Genetic typing of methicillin-resistant S. pseudintermedius (MRSP) strains [Pulsed-field gel electrophoresis (PFGE), spa-typing, SCCmec typing and Multilocus Sequence Typing (MLST)]
spa- typing was performed according to the scheme developed by Moodley et al.  using sequence signatures 5’-AATAATTCA and 3’-GACAAGCG . Multilocus Sequence Typing (MLST) was performed according to Solyman et al. .
SCCmec types I–V, SCCmec III lacking SCC-Hg, II-III, and VII-241 were determined as previously described .

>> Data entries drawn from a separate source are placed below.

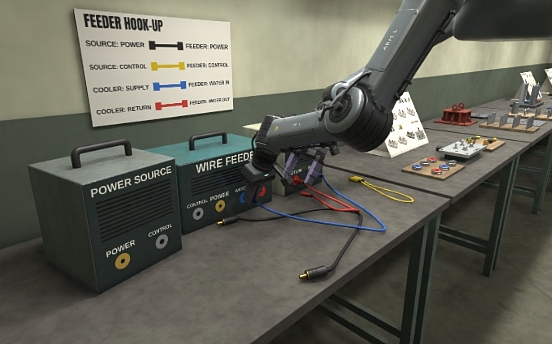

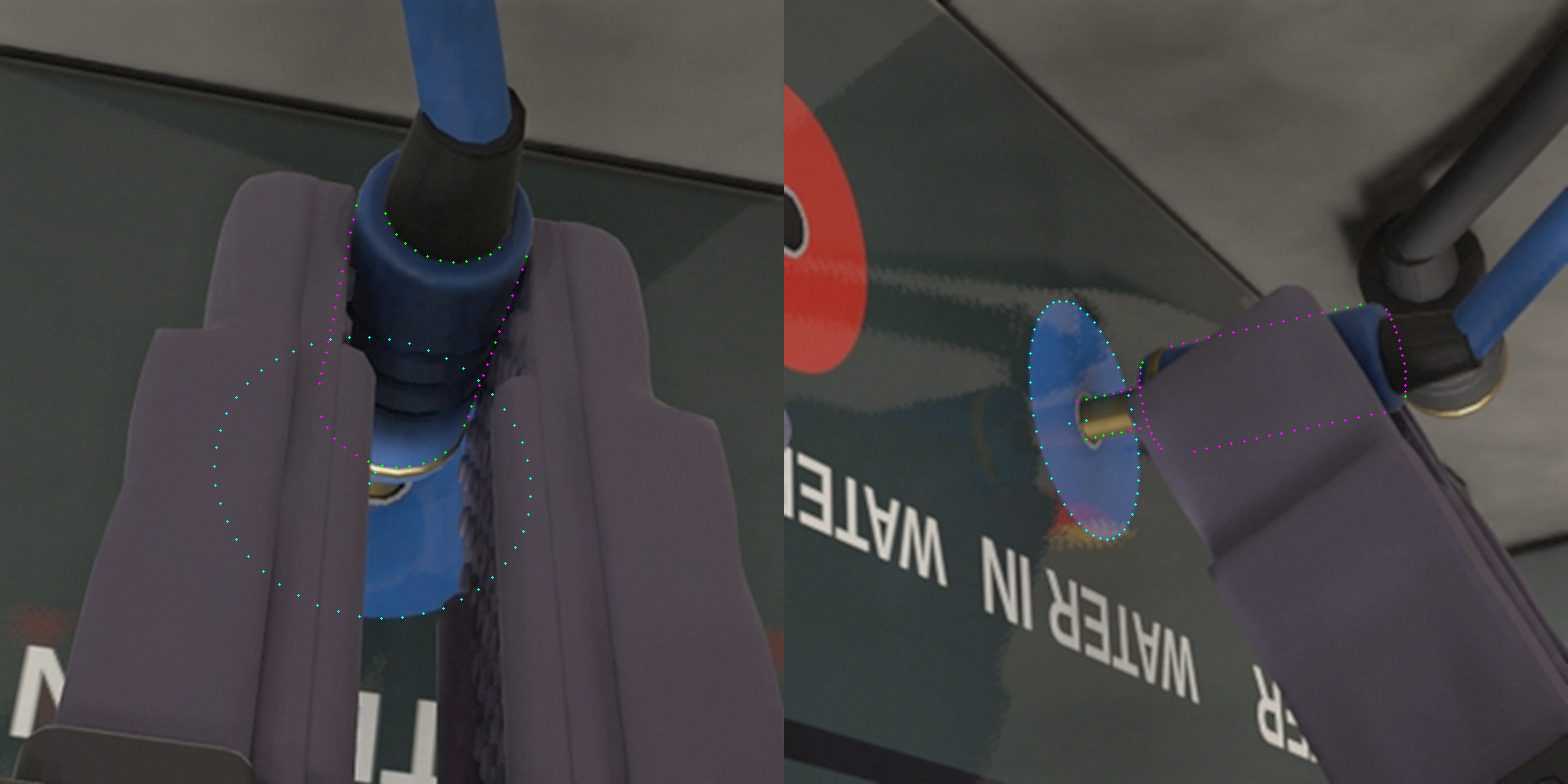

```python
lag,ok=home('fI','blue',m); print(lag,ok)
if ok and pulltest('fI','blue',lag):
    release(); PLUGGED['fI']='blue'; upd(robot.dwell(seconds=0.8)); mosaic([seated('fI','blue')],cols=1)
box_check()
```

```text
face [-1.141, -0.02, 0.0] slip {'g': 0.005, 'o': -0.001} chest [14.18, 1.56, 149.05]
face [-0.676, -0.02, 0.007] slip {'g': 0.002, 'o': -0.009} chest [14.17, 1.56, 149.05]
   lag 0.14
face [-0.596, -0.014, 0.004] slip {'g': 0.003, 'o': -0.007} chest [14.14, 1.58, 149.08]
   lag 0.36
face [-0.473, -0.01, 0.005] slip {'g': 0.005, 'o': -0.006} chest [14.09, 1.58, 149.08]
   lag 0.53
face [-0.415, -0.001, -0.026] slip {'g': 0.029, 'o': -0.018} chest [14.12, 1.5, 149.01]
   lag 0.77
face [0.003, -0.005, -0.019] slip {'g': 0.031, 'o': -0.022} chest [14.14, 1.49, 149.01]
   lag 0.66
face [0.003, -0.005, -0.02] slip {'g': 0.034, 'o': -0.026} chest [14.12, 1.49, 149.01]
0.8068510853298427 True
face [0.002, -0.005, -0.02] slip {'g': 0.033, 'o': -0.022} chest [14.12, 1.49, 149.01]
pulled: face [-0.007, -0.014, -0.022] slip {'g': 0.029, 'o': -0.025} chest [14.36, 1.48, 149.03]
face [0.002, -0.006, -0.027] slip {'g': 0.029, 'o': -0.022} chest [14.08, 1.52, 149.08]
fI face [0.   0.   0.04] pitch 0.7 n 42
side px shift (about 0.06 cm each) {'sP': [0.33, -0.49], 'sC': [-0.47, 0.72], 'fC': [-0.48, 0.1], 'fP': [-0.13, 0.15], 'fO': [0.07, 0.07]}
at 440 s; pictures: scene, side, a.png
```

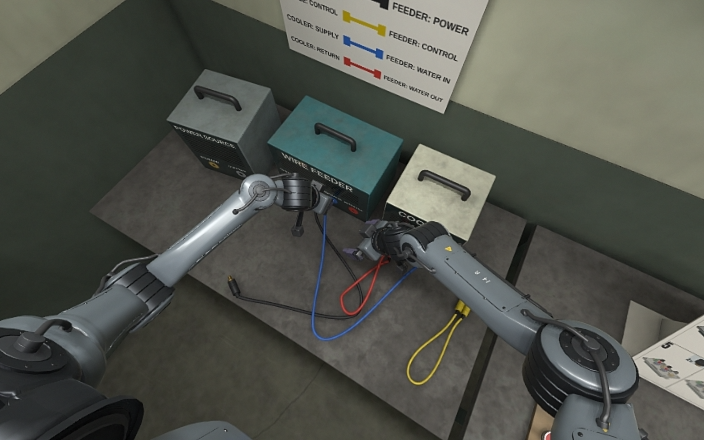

Preparation of chromosomal DNA and plugs (Agarose Prep; Amersham Biosciences, Uppsala, Sweden) for pulsed-field gel electrophoresis (PFGE) were performed according to the Harmony protocol , and S. aureus NCTC8325 was used as a control. DNA was fragmented using 20U SmaI (Fermentas, Vilnius, Lithuania), and the fragments were separated in a CHEF-DR-II system (BIO-Rad Lab, Hercules, CA) with a 1.2 % agarose gel (Agarose NA; GE Healthcare, Uppsala, Sweden). The gel was run for 24 h at 5.6 V cm-1 with pulsed-time ramping 2–5 s at 14 ° C. The analysis of the fragment pattern was performed in BioNumerics® version 7.1 (Applied Maths, Gent, Belgium) on fragments between 9 and 117 kb using the Dice coefficient and Unweighted Pair Group Method with Arithmetic Mean cluster analysis, with position optimization set at 0.5 % and tolerance at 1.2 %.
Analysis of data
The frequency of isolation of coagulase-positive staphylococci and of methicillin-resistant strains was compared between bitches that had been treated or untreated with antimicrobials (Fisher’s exact test) and among successive samples (Chi-squared test). The same test was used to assess the association between antimicrobial treatment and isolation of methicillin-resistant strains. The analysis of data was performed with GraphPad Prism software (GraphPad Software 4.00, California, USA.). P < 0.05 was considered statistically significant.